Sejumlah isu ekonomi menjadi perhatian publik sepanjang pekan ini. Mulai dari defisit anggaran negara hingga pergerakan harga komoditas global yang cukup tajam.
Berikut rangkuman berita ekonomi terpopuler yang banyak dibaca.
APBN Defisit Rp240,1 Triliun
Menteri Keuangan Purbaya Yudhi Sadewa melaporkan kondisi Anggaran Pendapatan dan Belanja Negara (APBN).
Hingga Maret 2026, APBN tercatat defisit Rp240,1 triliun atau sekitar 0,92 persen dari PDB.

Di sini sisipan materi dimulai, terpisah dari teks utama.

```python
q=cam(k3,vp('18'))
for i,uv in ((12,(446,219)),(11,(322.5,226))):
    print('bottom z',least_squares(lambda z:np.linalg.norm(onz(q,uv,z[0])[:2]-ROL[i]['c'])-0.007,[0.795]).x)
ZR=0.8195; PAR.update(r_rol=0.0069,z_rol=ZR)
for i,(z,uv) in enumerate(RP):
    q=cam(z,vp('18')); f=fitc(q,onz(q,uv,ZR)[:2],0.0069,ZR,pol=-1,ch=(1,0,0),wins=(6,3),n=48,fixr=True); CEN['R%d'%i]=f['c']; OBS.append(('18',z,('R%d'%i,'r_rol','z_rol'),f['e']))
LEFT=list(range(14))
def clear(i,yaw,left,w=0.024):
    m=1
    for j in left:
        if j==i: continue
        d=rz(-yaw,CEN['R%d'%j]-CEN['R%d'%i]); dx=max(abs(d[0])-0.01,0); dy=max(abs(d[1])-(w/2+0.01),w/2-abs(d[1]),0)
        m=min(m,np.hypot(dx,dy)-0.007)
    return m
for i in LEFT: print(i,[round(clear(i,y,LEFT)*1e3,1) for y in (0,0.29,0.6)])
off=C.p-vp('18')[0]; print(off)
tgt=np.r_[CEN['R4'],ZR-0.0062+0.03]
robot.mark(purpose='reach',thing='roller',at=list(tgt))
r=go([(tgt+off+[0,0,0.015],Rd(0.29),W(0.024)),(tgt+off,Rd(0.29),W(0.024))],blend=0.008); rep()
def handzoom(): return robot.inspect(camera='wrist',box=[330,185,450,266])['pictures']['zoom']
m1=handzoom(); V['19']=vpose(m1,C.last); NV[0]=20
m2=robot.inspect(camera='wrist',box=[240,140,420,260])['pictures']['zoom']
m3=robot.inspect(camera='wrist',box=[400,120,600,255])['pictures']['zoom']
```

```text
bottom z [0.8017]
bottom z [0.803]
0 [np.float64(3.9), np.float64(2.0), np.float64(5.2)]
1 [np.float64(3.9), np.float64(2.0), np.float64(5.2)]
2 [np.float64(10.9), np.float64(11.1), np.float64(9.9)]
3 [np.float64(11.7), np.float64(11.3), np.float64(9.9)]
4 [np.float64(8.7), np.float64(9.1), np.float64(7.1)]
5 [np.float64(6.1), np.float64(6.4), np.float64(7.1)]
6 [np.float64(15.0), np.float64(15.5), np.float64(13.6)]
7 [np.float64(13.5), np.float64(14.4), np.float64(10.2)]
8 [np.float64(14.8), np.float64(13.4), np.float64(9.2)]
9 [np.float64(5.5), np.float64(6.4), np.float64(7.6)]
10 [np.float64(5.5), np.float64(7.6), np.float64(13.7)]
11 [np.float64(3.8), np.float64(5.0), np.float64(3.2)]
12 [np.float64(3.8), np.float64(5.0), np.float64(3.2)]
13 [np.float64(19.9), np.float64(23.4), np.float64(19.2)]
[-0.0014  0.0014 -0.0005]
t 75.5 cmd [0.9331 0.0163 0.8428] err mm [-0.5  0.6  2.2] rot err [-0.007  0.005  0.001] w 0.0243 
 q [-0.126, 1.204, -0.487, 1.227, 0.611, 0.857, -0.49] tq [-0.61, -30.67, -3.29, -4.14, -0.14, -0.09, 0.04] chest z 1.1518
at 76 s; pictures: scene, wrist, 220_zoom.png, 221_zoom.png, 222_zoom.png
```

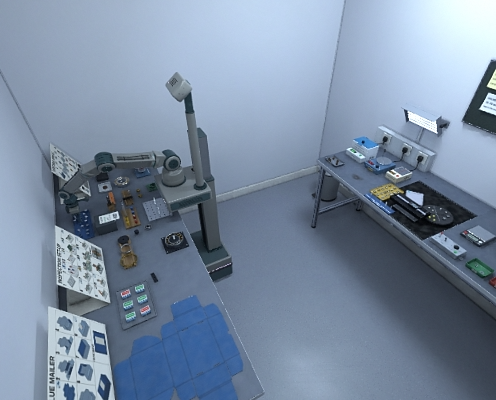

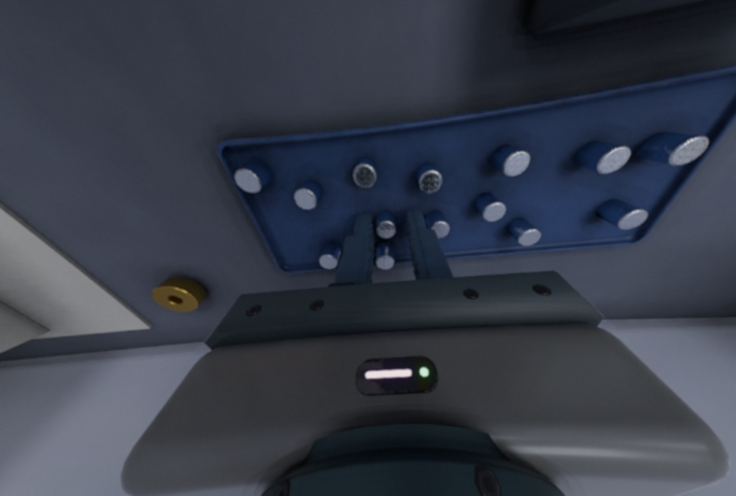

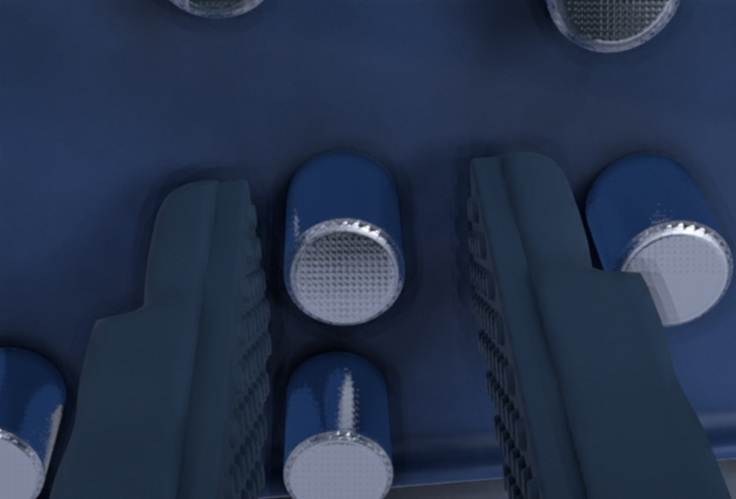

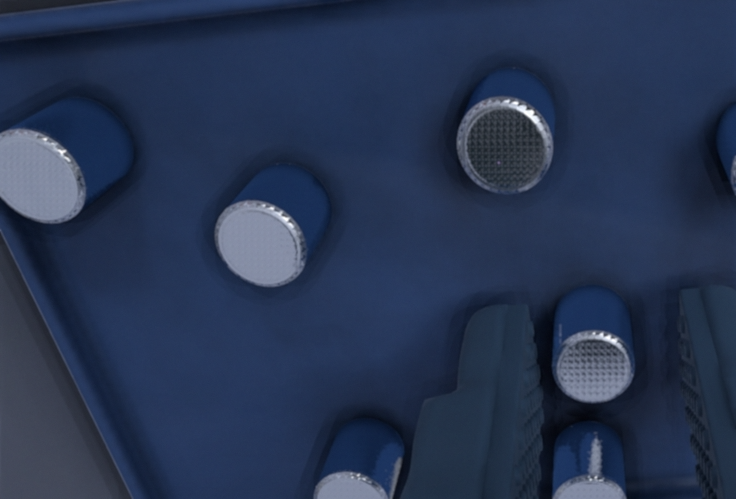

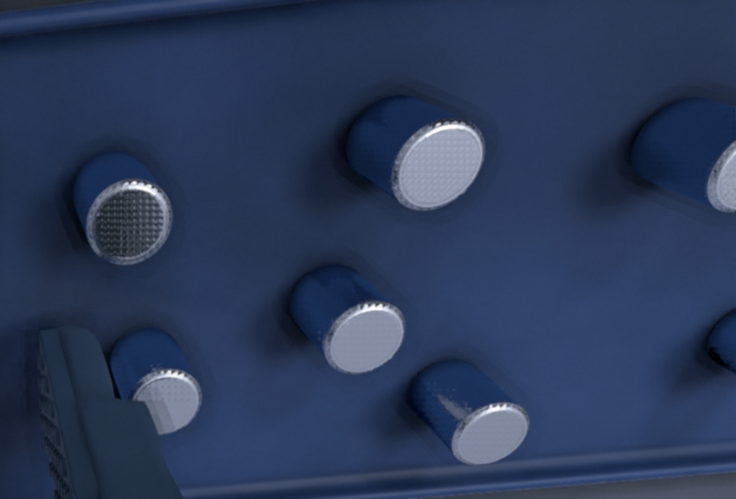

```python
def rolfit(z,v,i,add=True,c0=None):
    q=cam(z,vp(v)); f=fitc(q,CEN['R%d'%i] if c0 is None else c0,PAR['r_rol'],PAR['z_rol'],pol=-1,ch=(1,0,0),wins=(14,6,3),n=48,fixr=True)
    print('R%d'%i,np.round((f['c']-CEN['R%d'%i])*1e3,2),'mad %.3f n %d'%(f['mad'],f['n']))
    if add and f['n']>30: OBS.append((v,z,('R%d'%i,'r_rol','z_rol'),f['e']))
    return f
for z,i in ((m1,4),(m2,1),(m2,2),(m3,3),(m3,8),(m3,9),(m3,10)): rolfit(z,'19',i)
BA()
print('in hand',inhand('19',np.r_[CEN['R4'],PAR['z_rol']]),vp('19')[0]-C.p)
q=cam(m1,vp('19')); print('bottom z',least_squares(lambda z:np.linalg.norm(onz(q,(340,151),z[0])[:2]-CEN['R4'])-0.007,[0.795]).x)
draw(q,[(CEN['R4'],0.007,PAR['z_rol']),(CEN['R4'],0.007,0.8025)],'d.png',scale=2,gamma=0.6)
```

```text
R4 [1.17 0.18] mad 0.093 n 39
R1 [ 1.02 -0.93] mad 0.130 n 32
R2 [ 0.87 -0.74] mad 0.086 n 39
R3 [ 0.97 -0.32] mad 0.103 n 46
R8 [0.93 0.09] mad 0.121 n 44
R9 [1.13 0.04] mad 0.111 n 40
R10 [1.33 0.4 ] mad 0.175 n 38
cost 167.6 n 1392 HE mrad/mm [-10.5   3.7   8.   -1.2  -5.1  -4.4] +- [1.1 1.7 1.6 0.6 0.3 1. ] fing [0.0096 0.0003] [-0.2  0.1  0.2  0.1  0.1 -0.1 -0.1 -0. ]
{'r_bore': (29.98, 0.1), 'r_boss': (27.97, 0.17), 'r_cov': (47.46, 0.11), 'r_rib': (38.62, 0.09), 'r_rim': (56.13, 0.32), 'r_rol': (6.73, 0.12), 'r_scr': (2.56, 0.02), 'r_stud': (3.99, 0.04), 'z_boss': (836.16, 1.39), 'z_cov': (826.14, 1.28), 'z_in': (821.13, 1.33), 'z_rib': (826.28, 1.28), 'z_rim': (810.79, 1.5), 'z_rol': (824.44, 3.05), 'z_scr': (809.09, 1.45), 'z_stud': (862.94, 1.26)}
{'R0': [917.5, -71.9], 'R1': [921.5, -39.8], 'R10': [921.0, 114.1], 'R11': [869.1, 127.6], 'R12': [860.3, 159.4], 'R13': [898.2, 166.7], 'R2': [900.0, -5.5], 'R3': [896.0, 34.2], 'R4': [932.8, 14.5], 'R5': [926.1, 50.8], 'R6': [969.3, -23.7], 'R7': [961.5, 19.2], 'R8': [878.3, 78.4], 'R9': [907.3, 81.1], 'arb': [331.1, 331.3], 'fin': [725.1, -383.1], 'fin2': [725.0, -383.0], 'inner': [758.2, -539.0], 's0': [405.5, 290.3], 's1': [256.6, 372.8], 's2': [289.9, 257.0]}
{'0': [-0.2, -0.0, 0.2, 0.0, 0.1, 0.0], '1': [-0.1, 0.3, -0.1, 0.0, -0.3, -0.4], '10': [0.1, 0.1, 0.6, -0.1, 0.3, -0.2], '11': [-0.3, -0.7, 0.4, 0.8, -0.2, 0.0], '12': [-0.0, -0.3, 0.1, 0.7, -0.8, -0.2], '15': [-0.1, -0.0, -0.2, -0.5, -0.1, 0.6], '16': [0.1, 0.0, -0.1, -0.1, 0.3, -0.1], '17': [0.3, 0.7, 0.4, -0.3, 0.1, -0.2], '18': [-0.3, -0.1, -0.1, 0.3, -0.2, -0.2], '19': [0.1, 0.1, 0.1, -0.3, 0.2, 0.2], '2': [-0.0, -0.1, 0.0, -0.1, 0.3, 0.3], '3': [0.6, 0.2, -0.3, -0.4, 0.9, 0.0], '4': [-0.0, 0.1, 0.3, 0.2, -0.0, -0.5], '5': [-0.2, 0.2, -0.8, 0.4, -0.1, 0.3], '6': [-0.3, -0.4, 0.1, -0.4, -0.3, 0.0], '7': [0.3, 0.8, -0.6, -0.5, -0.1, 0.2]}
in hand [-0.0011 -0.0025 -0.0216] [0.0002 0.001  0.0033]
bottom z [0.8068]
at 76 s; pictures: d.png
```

Meski defisit, pemerintah menyebut kondisi fiskal masih terkendali di tengah tekanan global.
Program MBG Sumbang Pajak
Program Makan Bergizi Gratis (MBG) juga menjadi sorotan.
Program ini disebut mampu memberikan kontribusi pajak sekitar 3 hingga 5 persen dari total anggaran.
Nilai tersebut berasal dari pagu program yang mencapai ratusan triliun rupiah.
Harga Minyak Dunia Anjlok
Harga minyak global mengalami penurunan tajam.
Penurunan mencapai lebih dari 15 persen dalam waktu singkat.
Salah satu pemicunya adalah keputusan Donald Trump terkait gencatan senjata dengan Iran.
Emas Berpotensi Menguat
Di tengah turunnya harga minyak, emas justru menunjukkan tren berbeda.
Harga emas diperkirakan berpotensi menguat dalam waktu dekat.
Hal ini didorong oleh kombinasi faktor teknikal dan kondisi global.
Harga Emas Pegadaian Ikut Naik
Harga emas di Pegadaian juga mengalami kenaikan.
Kenaikan terjadi pada berbagai jenis emas, termasuk UBS dan Galeri 24.
Pergerakan ini menjadi perhatian investor yang memantau instrumen logam mulia.
Dinamika Ekonomi Masih Fluktuatif
Perkembangan ekonomi global masih menunjukkan ketidakpastian.
Geopolitik dan kondisi pasar energi menjadi faktor utama.
Hal ini berdampak langsung pada berbagai sektor ekonomi.
Kesimpulan
Pekan ini diwarnai dinamika ekonomi yang cukup signifikan.
Defisit APBN dan penurunan harga minyak menjadi sorotan utama.
Sementara itu, emas mulai menunjukkan potensi sebagai aset lindung nilai di tengah ketidakpastian.